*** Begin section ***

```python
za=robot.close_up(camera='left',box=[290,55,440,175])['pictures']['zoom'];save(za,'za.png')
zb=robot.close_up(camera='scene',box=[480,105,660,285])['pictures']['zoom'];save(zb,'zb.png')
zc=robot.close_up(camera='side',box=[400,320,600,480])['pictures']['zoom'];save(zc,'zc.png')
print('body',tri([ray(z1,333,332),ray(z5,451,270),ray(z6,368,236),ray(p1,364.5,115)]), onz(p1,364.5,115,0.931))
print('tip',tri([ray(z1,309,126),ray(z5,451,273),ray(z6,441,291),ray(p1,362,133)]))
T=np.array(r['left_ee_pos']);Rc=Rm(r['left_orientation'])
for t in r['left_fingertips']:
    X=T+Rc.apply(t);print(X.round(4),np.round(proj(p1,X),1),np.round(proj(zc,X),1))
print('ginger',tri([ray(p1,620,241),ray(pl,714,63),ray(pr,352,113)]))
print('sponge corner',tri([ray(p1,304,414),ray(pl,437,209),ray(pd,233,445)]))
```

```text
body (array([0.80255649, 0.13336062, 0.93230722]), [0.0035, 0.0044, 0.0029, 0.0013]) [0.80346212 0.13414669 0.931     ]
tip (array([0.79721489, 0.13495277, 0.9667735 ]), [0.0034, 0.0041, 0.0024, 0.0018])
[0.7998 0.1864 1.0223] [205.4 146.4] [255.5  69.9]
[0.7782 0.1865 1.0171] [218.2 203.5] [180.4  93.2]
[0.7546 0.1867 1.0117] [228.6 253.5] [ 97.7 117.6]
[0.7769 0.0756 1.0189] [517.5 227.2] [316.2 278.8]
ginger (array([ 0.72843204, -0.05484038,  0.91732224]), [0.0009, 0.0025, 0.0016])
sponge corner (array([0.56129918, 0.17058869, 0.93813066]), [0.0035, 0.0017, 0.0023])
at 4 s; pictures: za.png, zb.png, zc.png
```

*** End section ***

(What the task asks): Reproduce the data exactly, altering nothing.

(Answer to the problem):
```python
za=robot.close_up(camera='left',box=[290,55,440,175])['pictures']['zoom'];save(za,'za.png')
zb=robot.close_up(camera='scene',box=[480,105,660,285])['pictures']['zoom'];save(zb,'zb.png')
zc=robot.close_up(camera='side',box=[400,320,600,480])['pictures']['zoom'];save(zc,'zc.png')
print('body',tri([ray(z1,333,332),ray(z5,451,270),ray(z6,368,236),ray(p1,364.5,115)]), onz(p1,364.5,115,0.931))
print('tip',tri([ray(z1,309,126),ray(z5,451,273),ray(z6,441,291),ray(p1,362,133)]))
T=np.array(r['left_ee_pos']);Rc=Rm(r['left_orientation'])
for t in r['left_fingertips']:
    X=T+Rc.apply(t);print(X.round(4),np.round(proj(p1,X),1),np.round(proj(zc,X),1))
print('ginger',tri([ray(p1,620,241),ray(pl,714,63),ray(pr,352,113)]))
print('sponge corner',tri([ray(p1,304,414),ray(pl,437,209),ray(pd,233,445)]))
```

```text
body (array([0.80255649, 0.13336062, 0.93230722]), [0.0035, 0.0044, 0.0029, 0.0013]) [0.80346212 0.13414669 0.931     ]
tip (array([0.79721489, 0.13495277, 0.9667735 ]), [0.0034, 0.0041, 0.0024, 0.0018])
[0.7998 0.1864 1.0223] [205.4 146.4] [255.5  69.9]
[0.7782 0.1865 1.0171] [218.2 203.5] [180.4  93.2]
[0.7546 0.1867 1.0117] [228.6 253.5] [ 97.7 117.6]
[0.7769 0.0756 1.0189] [517.5 227.2] [316.2 278.8]
ginger (array([ 0.72843204, -0.05484038,  0.91732224]), [0.0009, 0.0025, 0.0016])
sponge corner (array([0.56129918, 0.17058869, 0.93813066]), [0.0035, 0.0017, 0.0023])
at 4 s; pictures: za.png, zb.png, zc.png
```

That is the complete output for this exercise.